いざ、酪農の情報収集をしてみると、北海道が新規就農の誘致活動をしていることを知りました。各地を比較検討したら、中でも別海のサポート体制がしっかりしていたんです。別海はそれまで名前も聞いたことがなくて、日本一の生乳の生産量だということはもちろん、そもそもなぜこの土地で酪農が盛んになったのかも知りませんでした。(注1

(※注1 別海町は1950年代に世界銀行の融資による『パイロットファーム計画』で近代農業化への基礎が築かれ、70年代には国策の『新酪農村建設事業』で日本屈指の酪農地域へと発展した。)

別海には『別海町酪農研修牧場』(以下、研修牧場)という施設があることを知り、そこに直接電話して問い合わせをしました。すると担当者の方が「農業フェアーというイベントがあるので、まずはそこに行ってみたらどうですか?」と提案されて、会場の大阪まで行きました。そこで研修牧場の当時の場長だった谷野さんにお会いして、酪農で新規就農に関する色々なお話を伺ったところ、「とりあえず夫婦二人で一回見に来なよ!」って言っていただいたので、思い切って夫婦二人で別海まで2泊3日で視察に行きました。

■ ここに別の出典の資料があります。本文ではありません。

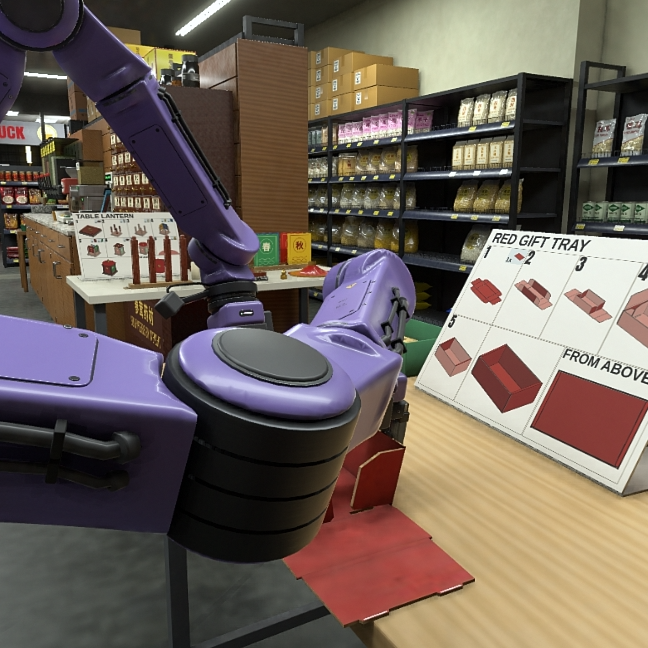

私たちは酪農体験はおろか、牛に触ったことすらありませんでしたが、別海町はそんな私たちでも「本気でやる気があるのであれば」「夫婦で力を合わせて頑張ることが出来るのであれば」、町を挙げて全面的に支援してくれることを知ったので、その視察で不安を解消することができましたね。

それから東京で1年程準備期間を設けました。すぐに移住をしてもよかったのですが、前職の仕事の整理や、多少でも蓄えをしてから行った方がいいだろうと判断したんです。その間も、夫婦二人で力を合わせて、酪農で新規就農にチャレンジしたい! という強い思いは揺らぎませんでした。

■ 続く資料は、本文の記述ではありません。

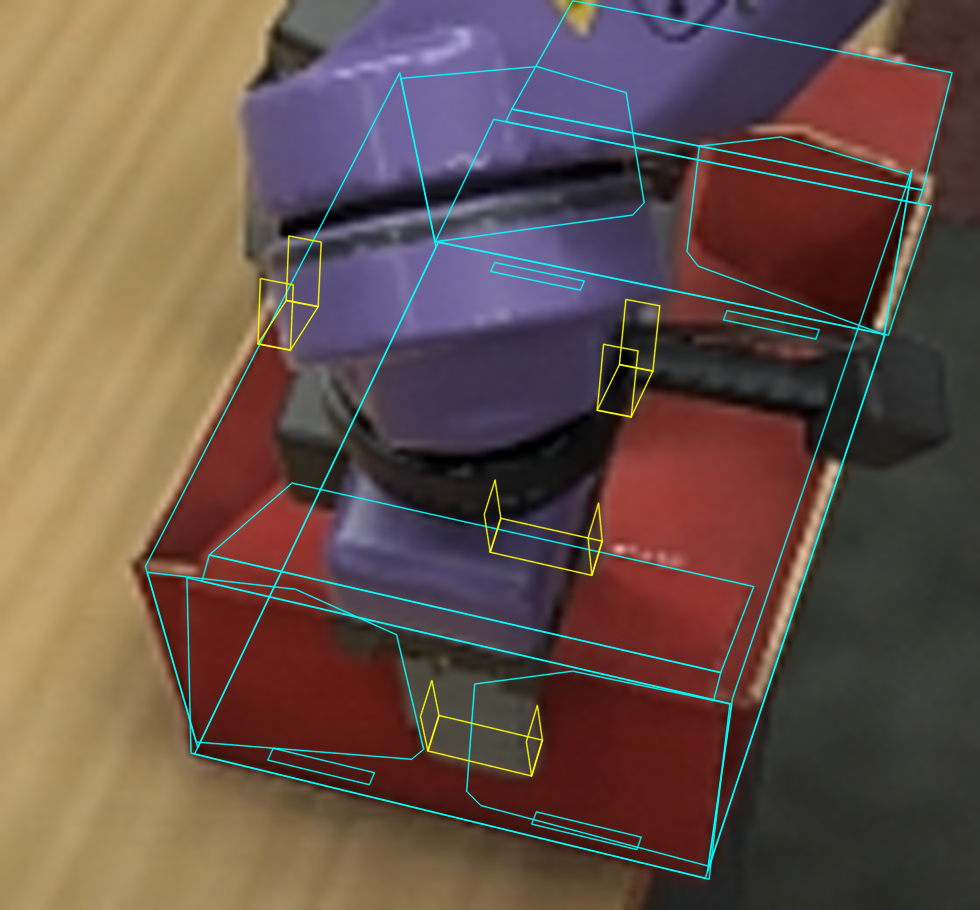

東京を離れる際には、家族や友達が盛大なお別れ会を開いてくれました。その時はさすがに寂しくなりましたが、新天地でのゼロからのスタートに思いを馳せ、「絶対にやってやる!」と強く覚悟したのを覚えています。

いざ北海道へ出発した日のことは鮮明に覚えています。全ての家財道具を必要最低限にまとめ、自家用車で茨城県の大洗港から北海道の苫小牧港にフェリーで向かいました。フェリーが苫小牧港に近づき、海上から北海道の広大な大地が目の前に広がった瞬間の感動は、一生忘れられないと思います。

2年の研修の後、いざ新規就農へ。

別海町で新規就農をするには、研修牧場を卒業することが必須条件だったので、まず私たちはそこへ入所することになりました。研修牧場には酪農経験者・未経験者を問わず入ることができて、私たちみたいな未経験者は、酪農のイロハを座学から実際の酪農作業まで、基礎からみっちり学ぶことができます。住宅も完備されていますし、お給料も生活に困らないくらいは頂けます。

私たちはこの研修牧場で1年間、もう1年間は実際の農家さんで住み込みの派遣実習をして、経験を積みました。実習先の農家では、実際の農家の仕事を目の当たりにし、そこから沢山のことを学びました。この両方の経験があったからこそ、今の私たちがあると思います。

その後、いよいよ新規就農に至りました。私たちの場合は、離農された方の牧場の跡地を引き継いでスタートしました。

就農資金は1億円!?

就農資金には約1億円かかりました。新規事業として考えた場合かなりの投資額です。自分たちがどの位の生産規模で経営をするかによって、投資金額は変わってきます。中には6000万位の方もいれば、1億を超える方もいます。私たちは約1億円の負債を25年の計画で償還するのですが、簡単とは思いません。しかし十分にやって行ける自信はあります。一生懸命やっていれば、確実にお金は残るし、回ります。技術的・経営的なサポートも手厚いので、自らが経営者として主体的に動いていけるのであれば、しっかりと前に進んで行けると思いますよ。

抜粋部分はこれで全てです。